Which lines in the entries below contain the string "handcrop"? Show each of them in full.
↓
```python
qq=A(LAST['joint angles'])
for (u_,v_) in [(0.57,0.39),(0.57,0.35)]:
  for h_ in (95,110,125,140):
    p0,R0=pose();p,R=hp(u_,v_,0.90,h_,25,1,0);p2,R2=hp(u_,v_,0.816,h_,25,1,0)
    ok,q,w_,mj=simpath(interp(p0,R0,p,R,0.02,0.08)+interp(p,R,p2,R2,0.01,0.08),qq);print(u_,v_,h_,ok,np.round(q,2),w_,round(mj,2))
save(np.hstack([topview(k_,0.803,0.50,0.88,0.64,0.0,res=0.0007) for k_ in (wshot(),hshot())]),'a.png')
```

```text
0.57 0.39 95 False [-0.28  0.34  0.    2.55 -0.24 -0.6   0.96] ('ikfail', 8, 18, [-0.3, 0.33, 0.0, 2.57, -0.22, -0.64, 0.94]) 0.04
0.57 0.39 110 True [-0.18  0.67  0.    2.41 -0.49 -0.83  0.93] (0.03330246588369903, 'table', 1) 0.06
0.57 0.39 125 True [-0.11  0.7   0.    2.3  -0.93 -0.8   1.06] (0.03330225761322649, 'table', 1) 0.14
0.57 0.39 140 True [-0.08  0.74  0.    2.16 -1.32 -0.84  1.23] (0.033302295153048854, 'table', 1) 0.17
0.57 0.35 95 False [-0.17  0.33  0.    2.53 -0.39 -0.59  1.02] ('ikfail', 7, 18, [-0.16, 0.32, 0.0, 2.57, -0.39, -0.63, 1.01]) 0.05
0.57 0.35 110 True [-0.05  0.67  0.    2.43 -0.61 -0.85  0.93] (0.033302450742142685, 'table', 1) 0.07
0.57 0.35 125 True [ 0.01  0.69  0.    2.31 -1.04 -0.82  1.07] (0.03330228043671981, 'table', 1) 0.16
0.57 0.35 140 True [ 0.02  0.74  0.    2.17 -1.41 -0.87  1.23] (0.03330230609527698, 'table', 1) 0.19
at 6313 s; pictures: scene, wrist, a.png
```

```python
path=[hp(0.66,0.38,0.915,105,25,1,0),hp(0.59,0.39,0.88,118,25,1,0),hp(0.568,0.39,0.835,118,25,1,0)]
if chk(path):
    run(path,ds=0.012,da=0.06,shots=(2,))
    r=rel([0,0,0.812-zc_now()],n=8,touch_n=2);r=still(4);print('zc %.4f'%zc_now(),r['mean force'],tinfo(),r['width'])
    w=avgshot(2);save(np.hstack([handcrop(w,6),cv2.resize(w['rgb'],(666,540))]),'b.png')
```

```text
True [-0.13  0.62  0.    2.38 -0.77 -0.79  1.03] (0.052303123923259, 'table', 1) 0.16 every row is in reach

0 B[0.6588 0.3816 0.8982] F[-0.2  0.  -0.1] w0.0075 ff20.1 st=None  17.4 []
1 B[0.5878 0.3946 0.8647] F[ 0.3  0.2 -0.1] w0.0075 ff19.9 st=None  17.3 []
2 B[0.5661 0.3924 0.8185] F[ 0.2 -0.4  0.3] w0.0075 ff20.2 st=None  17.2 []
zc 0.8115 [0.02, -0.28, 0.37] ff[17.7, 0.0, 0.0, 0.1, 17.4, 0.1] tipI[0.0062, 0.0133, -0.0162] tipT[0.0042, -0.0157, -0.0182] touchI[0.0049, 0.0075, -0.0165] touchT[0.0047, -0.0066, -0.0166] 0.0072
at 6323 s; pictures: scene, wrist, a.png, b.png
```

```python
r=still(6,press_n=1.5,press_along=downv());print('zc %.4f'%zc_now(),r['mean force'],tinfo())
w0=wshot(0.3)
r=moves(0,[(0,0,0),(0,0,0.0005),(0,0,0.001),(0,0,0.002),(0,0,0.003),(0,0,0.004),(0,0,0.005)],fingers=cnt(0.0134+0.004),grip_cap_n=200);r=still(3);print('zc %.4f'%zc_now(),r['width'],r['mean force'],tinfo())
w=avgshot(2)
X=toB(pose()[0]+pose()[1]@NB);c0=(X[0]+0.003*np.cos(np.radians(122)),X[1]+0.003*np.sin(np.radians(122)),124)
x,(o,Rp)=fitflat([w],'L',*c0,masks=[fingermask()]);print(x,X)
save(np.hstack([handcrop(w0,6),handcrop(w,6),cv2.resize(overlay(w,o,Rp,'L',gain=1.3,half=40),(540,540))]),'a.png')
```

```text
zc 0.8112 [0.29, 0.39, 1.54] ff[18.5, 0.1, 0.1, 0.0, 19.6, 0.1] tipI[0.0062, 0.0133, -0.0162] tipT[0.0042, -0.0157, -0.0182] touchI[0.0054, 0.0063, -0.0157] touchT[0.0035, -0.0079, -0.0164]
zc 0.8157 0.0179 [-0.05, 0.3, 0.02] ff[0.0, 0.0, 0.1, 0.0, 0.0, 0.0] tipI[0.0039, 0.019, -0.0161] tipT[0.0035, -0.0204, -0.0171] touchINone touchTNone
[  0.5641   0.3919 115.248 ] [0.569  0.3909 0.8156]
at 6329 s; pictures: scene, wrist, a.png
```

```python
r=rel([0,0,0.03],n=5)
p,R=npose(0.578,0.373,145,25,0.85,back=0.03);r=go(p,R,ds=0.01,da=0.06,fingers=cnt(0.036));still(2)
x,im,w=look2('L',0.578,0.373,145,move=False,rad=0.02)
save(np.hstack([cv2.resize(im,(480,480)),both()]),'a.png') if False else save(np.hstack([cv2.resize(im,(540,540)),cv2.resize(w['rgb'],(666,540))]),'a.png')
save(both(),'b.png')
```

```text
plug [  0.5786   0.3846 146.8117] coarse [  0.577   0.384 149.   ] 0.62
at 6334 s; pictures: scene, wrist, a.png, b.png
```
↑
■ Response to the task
    w=avgshot(2);save(np.hstack([handcrop(w,6),cv2.resize(w['rgb'],(666,540))]),'b.png')
save(np.hstack([handcrop(w0,6),handcrop(w,6),cv2.resize(overlay(w,o,Rp,'L',gain=1.3,half=40),(540,540))]),'a.png')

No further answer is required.